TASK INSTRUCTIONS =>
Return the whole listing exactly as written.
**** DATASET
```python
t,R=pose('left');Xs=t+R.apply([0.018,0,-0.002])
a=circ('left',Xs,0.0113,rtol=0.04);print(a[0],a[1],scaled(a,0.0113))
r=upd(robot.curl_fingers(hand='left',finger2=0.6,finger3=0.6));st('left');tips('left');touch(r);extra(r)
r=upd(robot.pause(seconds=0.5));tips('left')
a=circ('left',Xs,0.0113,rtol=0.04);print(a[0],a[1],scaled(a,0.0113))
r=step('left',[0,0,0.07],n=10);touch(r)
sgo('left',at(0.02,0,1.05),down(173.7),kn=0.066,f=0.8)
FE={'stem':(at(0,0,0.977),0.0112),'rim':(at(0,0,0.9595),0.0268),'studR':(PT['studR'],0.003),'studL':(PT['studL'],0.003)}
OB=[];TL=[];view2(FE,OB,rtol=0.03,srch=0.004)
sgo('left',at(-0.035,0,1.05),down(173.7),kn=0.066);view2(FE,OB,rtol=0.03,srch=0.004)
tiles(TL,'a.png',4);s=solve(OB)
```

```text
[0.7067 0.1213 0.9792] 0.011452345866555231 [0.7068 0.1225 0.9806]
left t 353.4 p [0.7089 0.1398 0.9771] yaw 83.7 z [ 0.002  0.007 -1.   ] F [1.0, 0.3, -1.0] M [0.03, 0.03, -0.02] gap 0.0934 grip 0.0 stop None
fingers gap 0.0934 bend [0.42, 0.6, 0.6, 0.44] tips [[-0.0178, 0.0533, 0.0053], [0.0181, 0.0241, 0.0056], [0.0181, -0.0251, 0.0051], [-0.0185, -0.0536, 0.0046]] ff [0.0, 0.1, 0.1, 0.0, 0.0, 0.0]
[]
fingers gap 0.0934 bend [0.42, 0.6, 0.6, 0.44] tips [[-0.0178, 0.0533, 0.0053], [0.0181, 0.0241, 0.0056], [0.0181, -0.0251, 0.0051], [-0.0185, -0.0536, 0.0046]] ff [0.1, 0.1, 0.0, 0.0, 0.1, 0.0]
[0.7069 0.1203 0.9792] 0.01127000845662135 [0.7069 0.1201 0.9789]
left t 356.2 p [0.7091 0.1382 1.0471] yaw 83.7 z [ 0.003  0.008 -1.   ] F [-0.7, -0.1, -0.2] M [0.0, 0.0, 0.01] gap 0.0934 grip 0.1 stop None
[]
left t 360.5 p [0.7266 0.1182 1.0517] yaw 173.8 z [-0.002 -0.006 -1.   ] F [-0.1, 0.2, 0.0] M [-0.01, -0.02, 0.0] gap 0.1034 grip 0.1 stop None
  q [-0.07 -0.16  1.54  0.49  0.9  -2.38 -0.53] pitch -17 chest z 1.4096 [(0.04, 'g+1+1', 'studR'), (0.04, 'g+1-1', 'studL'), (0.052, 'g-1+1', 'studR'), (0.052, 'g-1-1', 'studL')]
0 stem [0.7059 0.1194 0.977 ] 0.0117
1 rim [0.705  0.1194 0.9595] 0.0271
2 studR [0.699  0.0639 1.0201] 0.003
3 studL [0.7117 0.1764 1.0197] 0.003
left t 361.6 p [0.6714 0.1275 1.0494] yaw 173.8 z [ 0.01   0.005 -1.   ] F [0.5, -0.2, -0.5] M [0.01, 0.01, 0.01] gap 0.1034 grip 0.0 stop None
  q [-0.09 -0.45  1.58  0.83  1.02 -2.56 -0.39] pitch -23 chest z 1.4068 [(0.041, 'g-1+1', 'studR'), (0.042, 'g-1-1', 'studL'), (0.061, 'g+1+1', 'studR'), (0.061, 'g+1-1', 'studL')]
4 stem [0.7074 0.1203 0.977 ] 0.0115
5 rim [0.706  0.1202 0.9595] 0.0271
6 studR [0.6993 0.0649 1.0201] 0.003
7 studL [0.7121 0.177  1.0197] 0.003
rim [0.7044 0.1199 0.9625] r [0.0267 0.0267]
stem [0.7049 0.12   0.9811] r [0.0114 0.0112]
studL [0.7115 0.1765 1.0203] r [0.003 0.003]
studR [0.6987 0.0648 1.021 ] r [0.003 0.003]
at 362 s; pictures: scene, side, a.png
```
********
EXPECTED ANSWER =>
```python
t,R=pose('left');Xs=t+R.apply([0.018,0,-0.002])
a=circ('left',Xs,0.0113,rtol=0.04);print(a[0],a[1],scaled(a,0.0113))
r=upd(robot.curl_fingers(hand='left',finger2=0.6,finger3=0.6));st('left');tips('left');touch(r);extra(r)
r=upd(robot.pause(seconds=0.5));tips('left')
a=circ('left',Xs,0.0113,rtol=0.04);print(a[0],a[1],scaled(a,0.0113))
r=step('left',[0,0,0.07],n=10);touch(r)
sgo('left',at(0.02,0,1.05),down(173.7),kn=0.066,f=0.8)
FE={'stem':(at(0,0,0.977),0.0112),'rim':(at(0,0,0.9595),0.0268),'studR':(PT['studR'],0.003),'studL':(PT['studL'],0.003)}
OB=[];TL=[];view2(FE,OB,rtol=0.03,srch=0.004)
sgo('left',at(-0.035,0,1.05),down(173.7),kn=0.066);view2(FE,OB,rtol=0.03,srch=0.004)
tiles(TL,'a.png',4);s=solve(OB)
```

```text
[0.7067 0.1213 0.9792] 0.011452345866555231 [0.7068 0.1225 0.9806]
left t 353.4 p [0.7089 0.1398 0.9771] yaw 83.7 z [ 0.002  0.007 -1.   ] F [1.0, 0.3, -1.0] M [0.03, 0.03, -0.02] gap 0.0934 grip 0.0 stop None
fingers gap 0.0934 bend [0.42, 0.6, 0.6, 0.44] tips [[-0.0178, 0.0533, 0.0053], [0.0181, 0.0241, 0.0056], [0.0181, -0.0251, 0.0051], [-0.0185, -0.0536, 0.0046]] ff [0.0, 0.1, 0.1, 0.0, 0.0, 0.0]
[]
fingers gap 0.0934 bend [0.42, 0.6, 0.6, 0.44] tips [[-0.0178, 0.0533, 0.0053], [0.0181, 0.0241, 0.0056], [0.0181, -0.0251, 0.0051], [-0.0185, -0.0536, 0.0046]] ff [0.1, 0.1, 0.0, 0.0, 0.1, 0.0]
[0.7069 0.1203 0.9792] 0.01127000845662135 [0.7069 0.1201 0.9789]
left t 356.2 p [0.7091 0.1382 1.0471] yaw 83.7 z [ 0.003  0.008 -1.   ] F [-0.7, -0.1, -0.2] M [0.0, 0.0, 0.01] gap 0.0934 grip 0.1 stop None
[]
left t 360.5 p [0.7266 0.1182 1.0517] yaw 173.8 z [-0.002 -0.006 -1.   ] F [-0.1, 0.2, 0.0] M [-0.01, -0.02, 0.0] gap 0.1034 grip 0.1 stop None
  q [-0.07 -0.16  1.54  0.49  0.9  -2.38 -0.53] pitch -17 chest z 1.4096 [(0.04, 'g+1+1', 'studR'), (0.04, 'g+1-1', 'studL'), (0.052, 'g-1+1', 'studR'), (0.052, 'g-1-1', 'studL')]
0 stem [0.7059 0.1194 0.977 ] 0.0117
1 rim [0.705  0.1194 0.9595] 0.0271
2 studR [0.699  0.0639 1.0201] 0.003
3 studL [0.7117 0.1764 1.0197] 0.003
left t 361.6 p [0.6714 0.1275 1.0494] yaw 173.8 z [ 0.01   0.005 -1.   ] F [0.5, -0.2, -0.5] M [0.01, 0.01, 0.01] gap 0.1034 grip 0.0 stop None
  q [-0.09 -0.45  1.58  0.83  1.02 -2.56 -0.39] pitch -23 chest z 1.4068 [(0.041, 'g-1+1', 'studR'), (0.042, 'g-1-1', 'studL'), (0.061, 'g+1+1', 'studR'), (0.061, 'g+1-1', 'studL')]
4 stem [0.7074 0.1203 0.977 ] 0.0115
5 rim [0.706  0.1202 0.9595] 0.0271
6 studR [0.6993 0.0649 1.0201] 0.003
7 studL [0.7121 0.177  1.0197] 0.003
rim [0.7044 0.1199 0.9625] r [0.0267 0.0267]
stem [0.7049 0.12   0.9811] r [0.0114 0.0112]
studL [0.7115 0.1765 1.0203] r [0.003 0.003]
studR [0.6987 0.0648 1.021 ] r [0.003 0.003]
at 362 s; pictures: scene, side, a.png
```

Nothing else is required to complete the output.